Two exhibitions on time christen Sydney’s newly-renovated Museum of Contemporary Art
by Alex Vitlin
Following an 18-month, $53 million redevelopment project, the Museum of Contemporary Art Australia relaunched in late March. The addition of “Australia” at the end of its title is appropriate: the MCA is no longer merely great art sequestered in a hokey building in Sydney, it’s a modern museum on one of the most coveted pieces of real estate in the world.

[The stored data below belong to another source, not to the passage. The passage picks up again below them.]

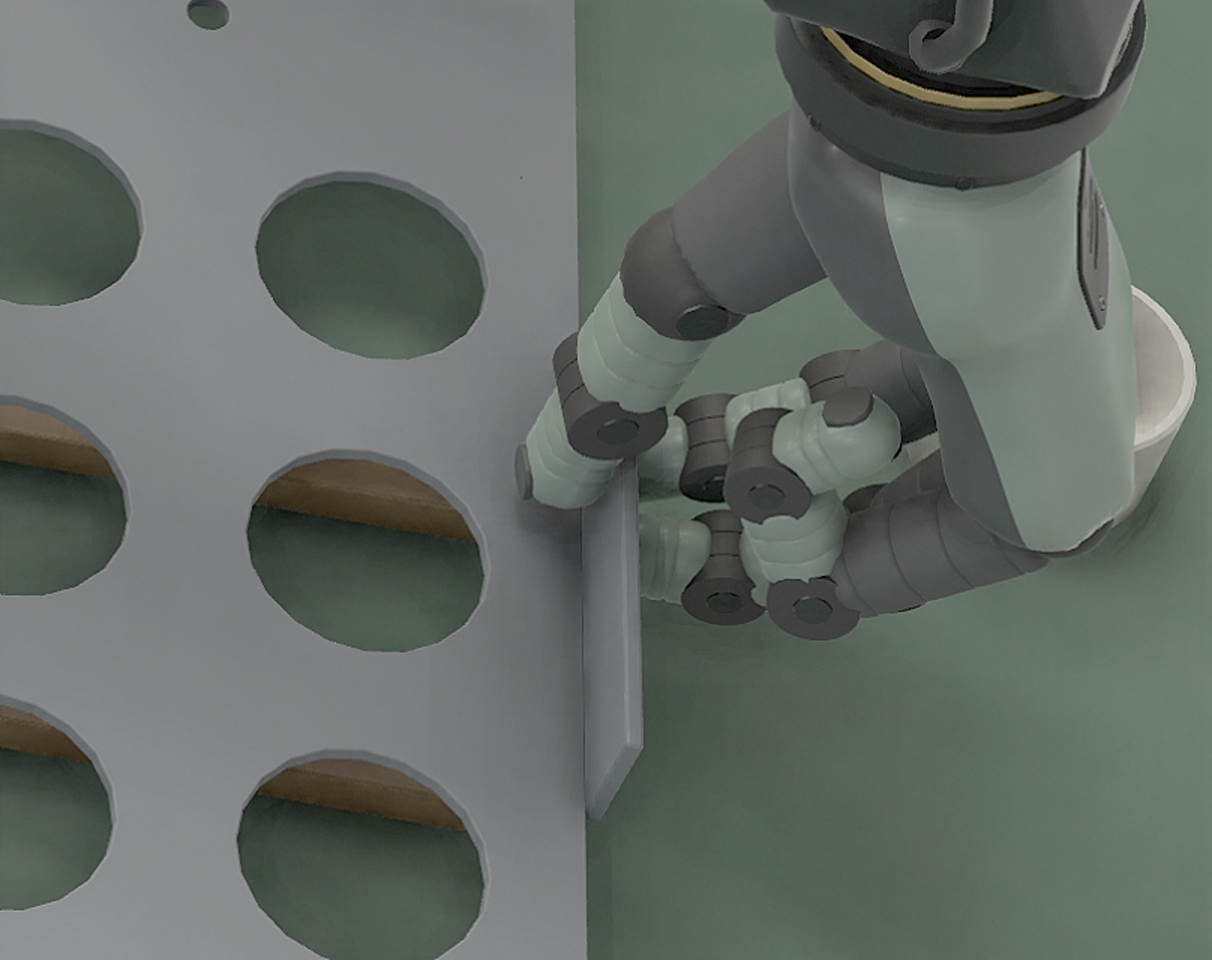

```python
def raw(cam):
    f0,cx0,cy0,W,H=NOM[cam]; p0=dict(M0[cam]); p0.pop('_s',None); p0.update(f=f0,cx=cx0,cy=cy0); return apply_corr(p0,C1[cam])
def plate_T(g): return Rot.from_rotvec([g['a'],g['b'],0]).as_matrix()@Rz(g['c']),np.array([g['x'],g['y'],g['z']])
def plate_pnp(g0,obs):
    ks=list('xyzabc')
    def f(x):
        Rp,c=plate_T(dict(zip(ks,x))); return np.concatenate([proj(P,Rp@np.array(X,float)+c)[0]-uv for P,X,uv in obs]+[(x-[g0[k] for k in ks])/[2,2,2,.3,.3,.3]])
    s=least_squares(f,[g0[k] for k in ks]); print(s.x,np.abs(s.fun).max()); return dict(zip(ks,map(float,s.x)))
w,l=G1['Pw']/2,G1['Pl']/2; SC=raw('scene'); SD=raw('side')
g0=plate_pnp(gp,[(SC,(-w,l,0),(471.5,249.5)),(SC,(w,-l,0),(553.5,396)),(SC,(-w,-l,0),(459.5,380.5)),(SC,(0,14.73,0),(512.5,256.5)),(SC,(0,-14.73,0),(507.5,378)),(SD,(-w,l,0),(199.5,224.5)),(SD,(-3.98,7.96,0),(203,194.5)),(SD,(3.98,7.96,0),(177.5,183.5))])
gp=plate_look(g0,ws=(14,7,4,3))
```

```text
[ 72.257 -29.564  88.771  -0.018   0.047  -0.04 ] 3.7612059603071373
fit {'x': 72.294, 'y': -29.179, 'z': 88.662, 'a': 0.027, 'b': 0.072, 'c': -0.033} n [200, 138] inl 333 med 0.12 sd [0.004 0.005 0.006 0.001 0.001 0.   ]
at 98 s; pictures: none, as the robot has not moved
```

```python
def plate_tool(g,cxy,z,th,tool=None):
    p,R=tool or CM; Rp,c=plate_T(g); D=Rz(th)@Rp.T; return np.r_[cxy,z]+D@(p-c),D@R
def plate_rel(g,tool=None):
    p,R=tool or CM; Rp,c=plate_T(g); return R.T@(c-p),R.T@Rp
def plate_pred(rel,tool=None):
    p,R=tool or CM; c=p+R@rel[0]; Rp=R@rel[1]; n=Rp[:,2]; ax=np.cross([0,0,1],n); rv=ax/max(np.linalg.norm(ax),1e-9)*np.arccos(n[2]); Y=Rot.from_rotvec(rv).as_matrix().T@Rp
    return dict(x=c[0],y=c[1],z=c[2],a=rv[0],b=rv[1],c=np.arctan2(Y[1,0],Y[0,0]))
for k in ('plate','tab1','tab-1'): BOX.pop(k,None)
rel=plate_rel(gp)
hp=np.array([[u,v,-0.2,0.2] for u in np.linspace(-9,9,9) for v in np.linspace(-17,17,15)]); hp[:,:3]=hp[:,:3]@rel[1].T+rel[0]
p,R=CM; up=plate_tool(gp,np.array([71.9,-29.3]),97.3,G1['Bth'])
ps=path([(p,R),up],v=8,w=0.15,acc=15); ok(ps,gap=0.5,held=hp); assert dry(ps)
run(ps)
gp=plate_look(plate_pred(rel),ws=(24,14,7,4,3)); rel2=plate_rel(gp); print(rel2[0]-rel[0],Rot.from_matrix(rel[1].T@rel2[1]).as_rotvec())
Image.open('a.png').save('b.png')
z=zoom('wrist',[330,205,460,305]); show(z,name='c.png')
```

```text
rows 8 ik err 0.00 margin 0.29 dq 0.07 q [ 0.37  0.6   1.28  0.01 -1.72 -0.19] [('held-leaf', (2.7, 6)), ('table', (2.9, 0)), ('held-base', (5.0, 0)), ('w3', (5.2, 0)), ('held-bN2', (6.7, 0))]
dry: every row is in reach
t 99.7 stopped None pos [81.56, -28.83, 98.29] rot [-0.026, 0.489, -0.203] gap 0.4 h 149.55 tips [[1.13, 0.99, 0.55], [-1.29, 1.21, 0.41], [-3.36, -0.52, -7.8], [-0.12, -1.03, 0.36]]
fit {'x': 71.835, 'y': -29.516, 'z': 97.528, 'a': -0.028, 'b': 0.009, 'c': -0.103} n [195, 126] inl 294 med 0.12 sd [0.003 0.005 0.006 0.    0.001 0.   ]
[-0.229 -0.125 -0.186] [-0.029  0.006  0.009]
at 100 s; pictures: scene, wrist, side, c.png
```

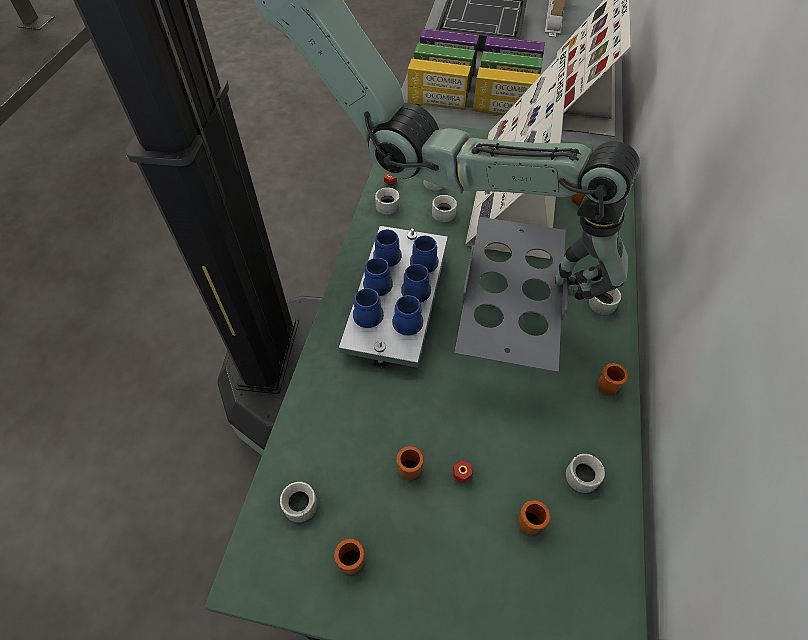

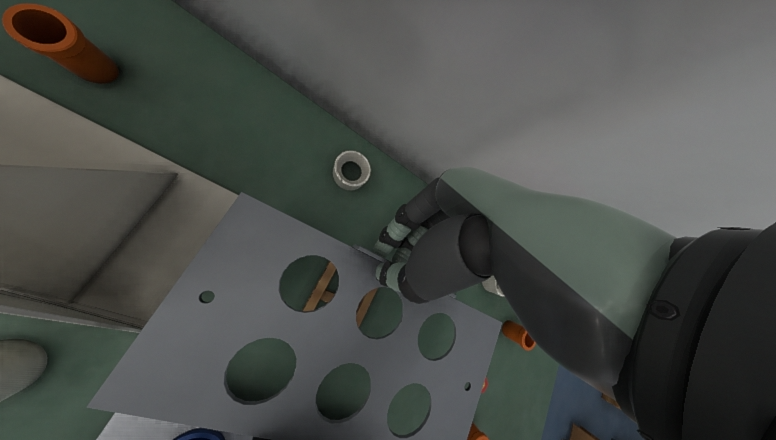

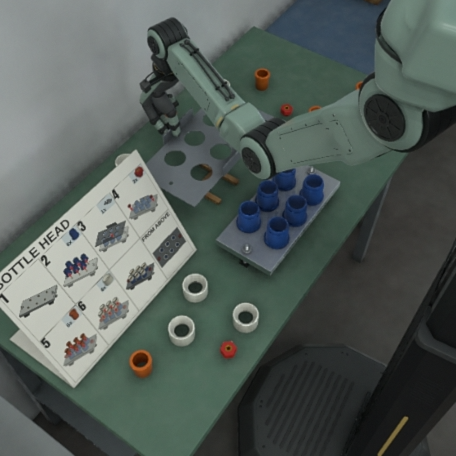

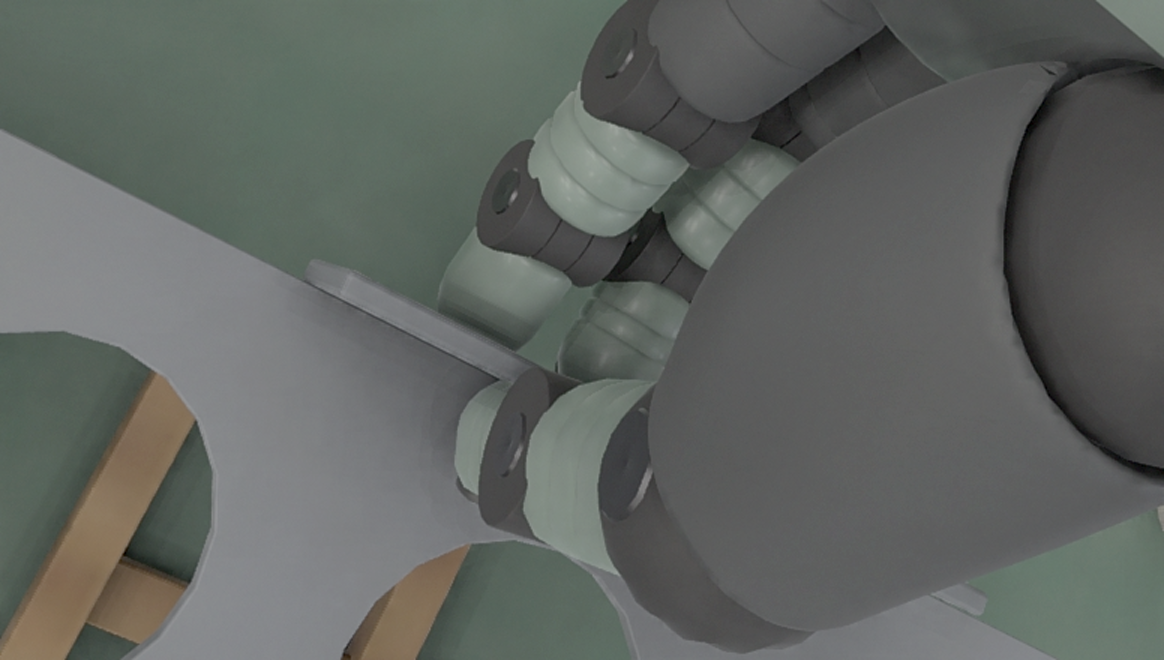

In addition to the refurbishment of the original building (the Art Deco former Maritime Services Board building on Circular Quay), architect Sam Mitchell and the NSW Government Architects’s Office designed a new 4,500-square-meter wing. This five-story “Mordant” wing juxtaposes rigid, chiaroscuro architecture against the softer feel of the original sandstone building. Inside, it houses a 5.8m-high gallery, a library and a Digital Learning Centre, which will allow virtual access to the museum for every school in Australia. For many, the real draw will be the rooftop sculpture terrace (with a custom work by Hany Armanious) and its attendant cafe: there aren’t so many places that allow you to see the Bridge and the Opera House by barely turning your head.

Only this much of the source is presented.